At Alexey Navalny’s new prison, torture is rampant At least two past inmates died after being beaten
Alexey Navalny has been moved from a medium-security prison in Pokrov to a high-security penal colony in the town of Melekhovo in Russia’s Vladimir region. This was confirmed to Meduza by one of Navalny’s lawyers. On June 15, Navalny said in a Telegram post that he was being transferred to Melekhovo’s IK-6 prison, writing, “Hello from a high security zone!”
The lawyer managed to meet with Navalny, who is currently in quarantine, at the new prison.
Now that Navalny is at IK-6, he has begun his nine-year sentence for alleged fraud and contempt of court.
Navalny himself reported that he would be sent to Melekhovo back in early May. “My sentence hasn’t come into effect yet, but inmates at the maximum security prison have reported that a ‘prison within the prison’ is being prepared for me there. They say that if you Google Melekhovo, you’ll find stories of inmates getting their fingernails ripped out,” he wrote.
IK-6 is indeed mentioned in various accounts of prisoners being tortured and in news reports of prisoners’ deaths. According to numerous articles, other penitentiary facilities in the area also have a reputation for being “torture prisons,” including Vladimir Central Prison and IK-3. One of the employees mentioned most often in the articles is Roman Saakyan, who currently leads a prison in the Ivanov region and previously headed IK-6. “In almost every prison in the Vladimir region where Roman Saakyan worked, his name has been mentioned in reports of torture,” Mediazona reported in early 2022.
In 2014, one of Vladimir’s local news networks aired a segment on instances of abuse against inmates in IK-6. The attention on the issue was precipitated by a video showing a rubber baton being pushed against the anus of an inmate tied up with a belt.

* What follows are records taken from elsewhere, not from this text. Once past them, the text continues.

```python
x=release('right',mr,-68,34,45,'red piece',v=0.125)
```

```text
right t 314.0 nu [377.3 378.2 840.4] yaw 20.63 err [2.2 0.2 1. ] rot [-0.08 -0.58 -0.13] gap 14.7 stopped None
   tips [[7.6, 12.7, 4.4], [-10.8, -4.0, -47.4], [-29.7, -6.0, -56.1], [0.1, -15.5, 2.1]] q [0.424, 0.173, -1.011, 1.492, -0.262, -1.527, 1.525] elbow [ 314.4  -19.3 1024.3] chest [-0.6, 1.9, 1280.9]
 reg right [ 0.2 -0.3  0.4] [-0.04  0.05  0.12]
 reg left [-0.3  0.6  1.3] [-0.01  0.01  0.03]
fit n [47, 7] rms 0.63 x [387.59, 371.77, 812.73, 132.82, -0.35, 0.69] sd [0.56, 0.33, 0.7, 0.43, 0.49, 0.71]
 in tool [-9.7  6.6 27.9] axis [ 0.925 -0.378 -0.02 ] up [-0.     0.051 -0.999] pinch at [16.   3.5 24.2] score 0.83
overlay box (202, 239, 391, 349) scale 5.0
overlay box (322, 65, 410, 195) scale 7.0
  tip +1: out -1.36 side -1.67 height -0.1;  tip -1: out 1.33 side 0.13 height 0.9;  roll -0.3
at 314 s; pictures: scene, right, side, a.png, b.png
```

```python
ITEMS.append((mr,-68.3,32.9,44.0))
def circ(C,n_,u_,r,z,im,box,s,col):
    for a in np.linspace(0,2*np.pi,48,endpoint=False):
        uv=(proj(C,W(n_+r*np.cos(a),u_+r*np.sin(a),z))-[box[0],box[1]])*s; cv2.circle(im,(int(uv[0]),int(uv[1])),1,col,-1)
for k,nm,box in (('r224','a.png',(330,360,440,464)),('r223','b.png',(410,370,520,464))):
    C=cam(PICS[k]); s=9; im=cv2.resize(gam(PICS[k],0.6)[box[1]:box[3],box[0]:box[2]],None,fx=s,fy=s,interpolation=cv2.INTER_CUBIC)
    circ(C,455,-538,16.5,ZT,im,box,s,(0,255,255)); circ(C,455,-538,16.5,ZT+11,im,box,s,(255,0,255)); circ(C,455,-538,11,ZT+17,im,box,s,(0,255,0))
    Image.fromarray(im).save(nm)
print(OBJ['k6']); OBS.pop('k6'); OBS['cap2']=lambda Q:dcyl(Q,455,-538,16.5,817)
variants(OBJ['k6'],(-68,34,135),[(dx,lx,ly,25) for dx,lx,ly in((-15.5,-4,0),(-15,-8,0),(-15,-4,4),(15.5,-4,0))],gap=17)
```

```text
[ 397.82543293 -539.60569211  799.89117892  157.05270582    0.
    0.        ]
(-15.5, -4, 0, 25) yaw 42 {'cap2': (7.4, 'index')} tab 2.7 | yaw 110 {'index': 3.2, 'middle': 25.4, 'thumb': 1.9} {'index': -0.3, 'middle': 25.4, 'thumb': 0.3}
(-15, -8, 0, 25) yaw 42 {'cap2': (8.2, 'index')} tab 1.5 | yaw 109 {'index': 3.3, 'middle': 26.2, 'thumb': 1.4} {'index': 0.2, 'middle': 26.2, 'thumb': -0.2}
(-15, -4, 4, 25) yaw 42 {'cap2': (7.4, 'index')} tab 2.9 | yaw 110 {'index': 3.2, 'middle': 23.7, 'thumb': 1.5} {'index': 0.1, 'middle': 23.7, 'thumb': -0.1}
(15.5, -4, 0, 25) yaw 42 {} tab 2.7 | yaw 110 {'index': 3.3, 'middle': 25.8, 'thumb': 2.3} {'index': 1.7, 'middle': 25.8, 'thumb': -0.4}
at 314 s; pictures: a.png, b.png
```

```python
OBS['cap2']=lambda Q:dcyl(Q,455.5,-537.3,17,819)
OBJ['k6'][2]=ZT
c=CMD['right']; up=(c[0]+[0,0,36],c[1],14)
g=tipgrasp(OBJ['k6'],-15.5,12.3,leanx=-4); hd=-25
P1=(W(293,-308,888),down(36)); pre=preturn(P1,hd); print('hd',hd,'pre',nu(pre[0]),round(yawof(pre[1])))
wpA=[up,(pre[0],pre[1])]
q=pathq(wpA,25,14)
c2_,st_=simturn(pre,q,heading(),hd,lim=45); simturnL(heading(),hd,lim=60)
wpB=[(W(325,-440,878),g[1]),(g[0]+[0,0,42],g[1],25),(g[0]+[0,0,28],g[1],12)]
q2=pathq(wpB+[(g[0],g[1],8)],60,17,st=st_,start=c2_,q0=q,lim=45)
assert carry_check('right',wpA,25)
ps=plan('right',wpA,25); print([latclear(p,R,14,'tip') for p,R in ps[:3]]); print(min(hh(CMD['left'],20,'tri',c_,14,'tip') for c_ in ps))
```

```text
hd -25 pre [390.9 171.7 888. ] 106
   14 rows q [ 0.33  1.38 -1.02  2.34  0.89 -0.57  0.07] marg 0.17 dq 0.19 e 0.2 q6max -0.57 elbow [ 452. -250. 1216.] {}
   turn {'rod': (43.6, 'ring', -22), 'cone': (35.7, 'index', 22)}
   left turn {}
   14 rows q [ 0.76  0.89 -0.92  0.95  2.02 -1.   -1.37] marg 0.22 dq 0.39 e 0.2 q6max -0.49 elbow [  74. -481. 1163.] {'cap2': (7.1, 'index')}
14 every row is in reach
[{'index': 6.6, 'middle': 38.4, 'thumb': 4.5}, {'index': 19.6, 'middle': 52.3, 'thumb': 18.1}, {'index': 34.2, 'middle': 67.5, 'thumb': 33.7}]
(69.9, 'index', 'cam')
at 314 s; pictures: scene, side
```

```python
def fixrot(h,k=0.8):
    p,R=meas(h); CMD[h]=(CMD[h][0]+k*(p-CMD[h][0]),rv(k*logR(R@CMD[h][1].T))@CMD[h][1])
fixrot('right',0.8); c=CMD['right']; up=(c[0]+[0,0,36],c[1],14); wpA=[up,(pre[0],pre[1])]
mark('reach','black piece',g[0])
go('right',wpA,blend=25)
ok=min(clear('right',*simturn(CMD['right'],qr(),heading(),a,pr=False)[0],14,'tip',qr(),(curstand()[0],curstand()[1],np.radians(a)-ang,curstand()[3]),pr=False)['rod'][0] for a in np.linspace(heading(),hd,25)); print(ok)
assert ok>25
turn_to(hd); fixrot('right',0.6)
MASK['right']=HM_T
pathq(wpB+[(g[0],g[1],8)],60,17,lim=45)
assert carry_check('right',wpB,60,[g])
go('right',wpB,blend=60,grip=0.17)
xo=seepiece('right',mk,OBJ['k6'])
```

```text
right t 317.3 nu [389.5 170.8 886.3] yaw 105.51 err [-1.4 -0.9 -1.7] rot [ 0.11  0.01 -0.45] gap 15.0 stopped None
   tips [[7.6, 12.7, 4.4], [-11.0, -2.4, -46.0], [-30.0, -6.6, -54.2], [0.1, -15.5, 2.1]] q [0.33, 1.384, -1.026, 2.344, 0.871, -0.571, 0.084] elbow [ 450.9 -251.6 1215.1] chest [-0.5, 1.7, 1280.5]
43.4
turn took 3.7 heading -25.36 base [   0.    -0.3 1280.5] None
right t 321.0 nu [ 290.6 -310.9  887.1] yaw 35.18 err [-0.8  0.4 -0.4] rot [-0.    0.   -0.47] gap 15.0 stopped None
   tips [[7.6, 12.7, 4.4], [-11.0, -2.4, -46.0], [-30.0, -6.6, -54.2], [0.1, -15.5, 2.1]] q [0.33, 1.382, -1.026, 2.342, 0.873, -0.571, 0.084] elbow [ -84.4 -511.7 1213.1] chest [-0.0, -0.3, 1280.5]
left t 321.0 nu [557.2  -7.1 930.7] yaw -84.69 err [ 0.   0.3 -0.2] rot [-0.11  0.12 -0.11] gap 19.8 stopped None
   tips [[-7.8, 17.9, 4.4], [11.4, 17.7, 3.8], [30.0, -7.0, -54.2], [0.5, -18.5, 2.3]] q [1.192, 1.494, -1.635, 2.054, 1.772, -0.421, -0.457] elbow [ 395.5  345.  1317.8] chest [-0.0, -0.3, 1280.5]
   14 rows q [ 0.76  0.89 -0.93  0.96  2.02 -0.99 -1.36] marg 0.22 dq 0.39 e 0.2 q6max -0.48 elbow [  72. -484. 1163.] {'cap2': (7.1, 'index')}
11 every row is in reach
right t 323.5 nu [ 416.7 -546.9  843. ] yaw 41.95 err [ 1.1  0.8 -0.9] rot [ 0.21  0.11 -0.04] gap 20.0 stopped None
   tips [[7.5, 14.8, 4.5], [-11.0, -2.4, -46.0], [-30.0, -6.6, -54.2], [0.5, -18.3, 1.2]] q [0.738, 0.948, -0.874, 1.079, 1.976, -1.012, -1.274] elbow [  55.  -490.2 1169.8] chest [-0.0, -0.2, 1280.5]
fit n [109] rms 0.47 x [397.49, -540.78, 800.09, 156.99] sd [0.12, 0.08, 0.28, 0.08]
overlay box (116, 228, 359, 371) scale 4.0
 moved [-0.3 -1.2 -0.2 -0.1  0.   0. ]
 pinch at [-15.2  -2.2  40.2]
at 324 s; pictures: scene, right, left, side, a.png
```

The heads of the Federal Penitentiary Service’s regional office denied the reports, telling journalists that the video was filmed elsewhere. Kommersant reported that a criminal case was opened after the video came to light, but the outcome is unknown.
In an interview with Navalny associate Lyubov Sobol, Gulagu.net founder Vladimir Osechkin referred to IK-6 as a “torture chamber.” According to numerous testimonies, inmates themselves are involved in the torture, using beatings, threats, and sexual violence to extract confessions from others. When inmates try to file complains, torture and threats are used to force them to drop their statements and give up their right to legal representation.
The YouTube channel Gulagu.net contains several videos about Navalny’s new prison. In one that was published in 2016, an inmate named Artyom Gribanov says through tears that people in masks formed him to retract a testimony against prison employees by forcing him onto a mattress, pulling down his pants, and starting to “poke” him in the anus with a baton. After the video was posted, the head of the prison and two prison employees filed a defamation lawsuit, but the court sided with Gribanov.
In 2021, Mediazona Central Asia reported on the story of Uzbekistan resident Zhobir Zhuraev who, according to his father and his lawyer, was subjected to constant torture and humiliation at IK-6.
That same year, Mediazona published excerpts from a letter written by Ivan Fomin, a convict who served a sentence at IK-6. He said that after humiliation and threats from guards, he started participating in the torture of other inmates along with other “activists” (he was also forced to publicly declare he was denouncing Islam and converting to Orthodoxy). According to his letters, sexual violence was used to force other prisoners to testify against themselves; he specifically describes the beating of a man named Gor. The person in question is Gora Ovakimyan, who was beaten in June 2018 and died shortly after (Mediazona posted a video showing the final minutes of his life. The video was filmed in the IK-3 hospital, where he was transferred from IK-6).
Ovakimyan’s sister told Novaya Gazeta that several days passed before the family learned about his death, and that even five days after it happened, prison officials assured them over the phone that he was “alive and well.” When Ovakimyan’s relatives found his body in the Vladimir morgue, it showed signs of torture.
We took a video in the city morgue: there were traces of an electric shocking device under his armpits, his fingers and toes were broken, his genitals were damaged, there was a huge bruise on his thigh, there was a large black patch on his lower back, and his buttocks were covered in electric shock marks.
Ovakimyan’s official cause of death was listed as pneumonia.
In March 2019, former Akhmad Kadyrov bodyguard Ayub Tuntuyev, convicted of participating in a terrorist attack in Chechnya in 2005 and attacking Russian paratroopers in the 2000s, also died in IK-6. According to Tuntuyev’s lawyers, he confessed to the first crime only after being tortured; prison employees were still trying to get him to confess to the second. One lawyer said that “from the time he entered the prison, [Tuntuyev] constantly reported that [prison employees] were threatening to kill him.” After his death, prison officials stated that he had died by suicide. The Russian Investigative Committee claimed not to have found any wounds on Tuntuyev’s body, but his relatives reported seeing bruises.